The main drawback in the utilization of casein is its high hydrophilicity, imparting low water resistance to the films. For this reason, in another study, Gugliotta and coworkers added hydrophobic zein to mitigate the high hydrophilic character of casein (methacrylated or not) in their latex formulation.¹²² They prepared waterborne hybrid nanoparticles, by emulsifier-free miniemulsion polymerization of butyl acrylate, methyl methacrylate, or octadecyl acrylate, containing both proteins (at the surface) and acrylate (in the core) that showed enhanced mechanical properties and good soil biodegradation (only the casein part of the composite latex was degraded). The contact angle experiments with water showed that the incorporation of zein in the hybrid particles increased the film surface hydrophobicity compared to the zein-free hybrid casein/synthetic polymer film. In order to demonstrate that the miniemulsion polymerization was an adequate process for zein incorporation, they physically mixed the acrylate latex with both proteins; however, in this case the resulting polymer film presented phase separation due to the incompatibility of the components.

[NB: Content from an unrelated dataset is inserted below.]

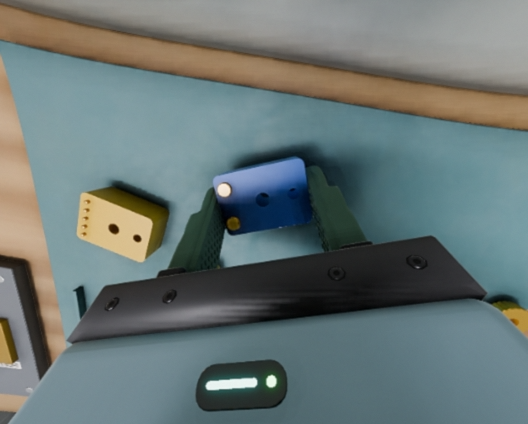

Another example of the use of modified-casein was described by Ronco and coworkers¹²⁸ where casein was used as a surfmer to stabilize seeded emulsion polymerization. Ronco and coworkers, using the procedure developed by Huang and coworkers,¹²⁶ modified hydrophilic starch with hydrophobic zein protein by ionic complexation. The new starch/zein bio-particles were hydrophobic and their introduction in the core (seed) of an acrylic polymer (BA/MMA: 80/20 mass ratio) was possible by batch and semi-batch seeded emulsion polymerization. The utilization of modified-casein as surfmer permitted the latex to be stabilized and the final latex bio-content to be increased. The hybrid particles exhibited a multilobular morphology, composed of a core of starch/zein bio-particle aggregates surrounded by many lobules of the acrylic copolymer.

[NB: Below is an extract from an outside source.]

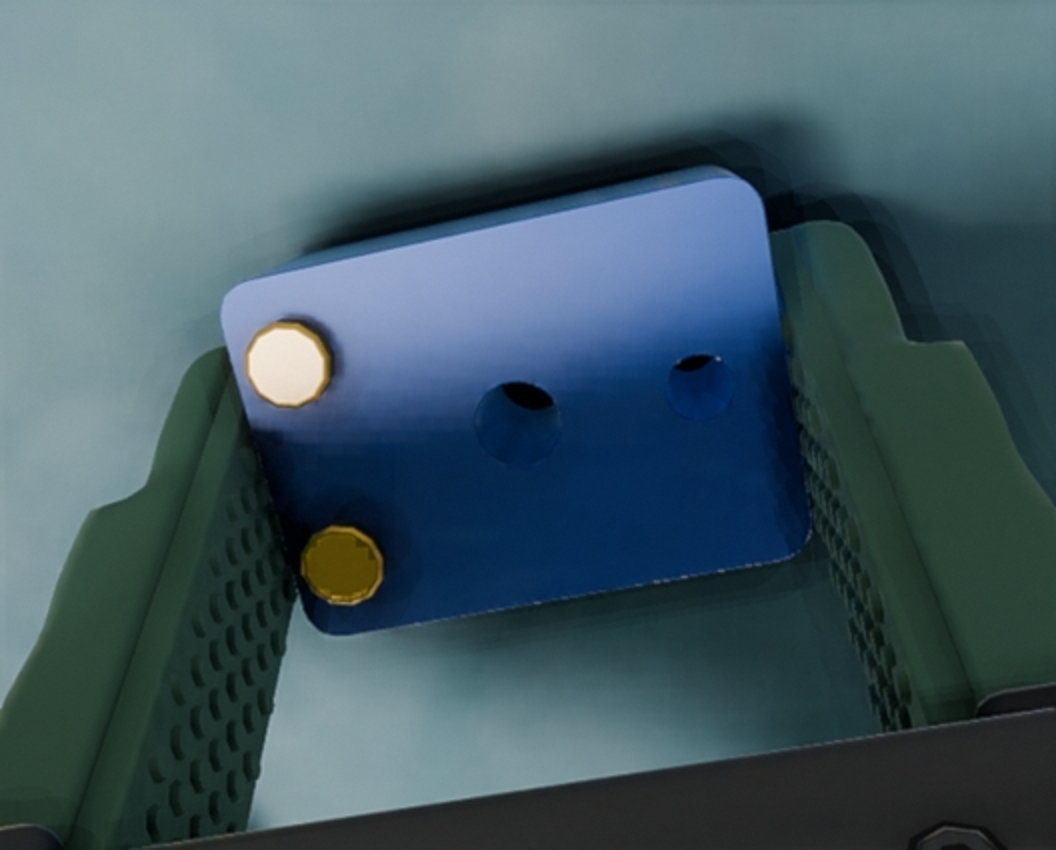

Despite the provided modifications, such as the addition of tannic acid as cross-linker or the use of zein as a water repelling protein, the water resistance of hybrid casein/synthetic polymer films still needs deeper evaluations for applications in coatings.

In the above articles, the bio-content of the hybrid protein/synthetic polymer latex was limited to the protein fraction. To increase the bio-content of the latex particles, Leiza and coworkers combined hydrophilic casein (native or methacrylated) with hydrophobic 2-octyl acrylate and IBOMA as bio-based monomers.⁵⁴ Thus, they copolymerized OA and IBOMA by emulsion polymerization in batch or semi-batch, in the presence of casein, as described previously (Fig. 7d). Notably, they reported that the addition of about 5% wbm of petro-sourced MMA, with sufficient solubility in water, was necessary to reach high monomer conversion. This is due to the complication of the nucleation step when very hydrophobic monomers such as OA or IBOMA are used in emulsion polymerization.

Soy

Soy protein is a byproduct isolated from the soybean oil industry. Its utilization is gaining increasing importance because it is a renewable, biodegradable and an inexpensive byproduct of the agricultural industry.¹³¹ Similar to casein, soy protein presents poor water resistance and low bonding strength. To overcome these disadvantages, it was used as a hydrophilic component in emulsion formulations. For example, Chen and coworkers investigated the potential of soy protein as macromonomer to develop a formaldehyde-free adhesive capable of curing at ambient temperature.¹³² First, they functionalized soy protein with N-methylolacrylamide and copolymerized the resulting protein monomer with styrene by aqueous emulsion polymerization (Fig. 24). At the end of polymerization and after freeze-drying, 8 wt% (based on soy mass) methylene diisocyanate was added to the polymer as cross-linker to form a soy-based cured-adhesive at room temperature. The resulting material showed high shear strength (1.04 MPa) and high water resistance.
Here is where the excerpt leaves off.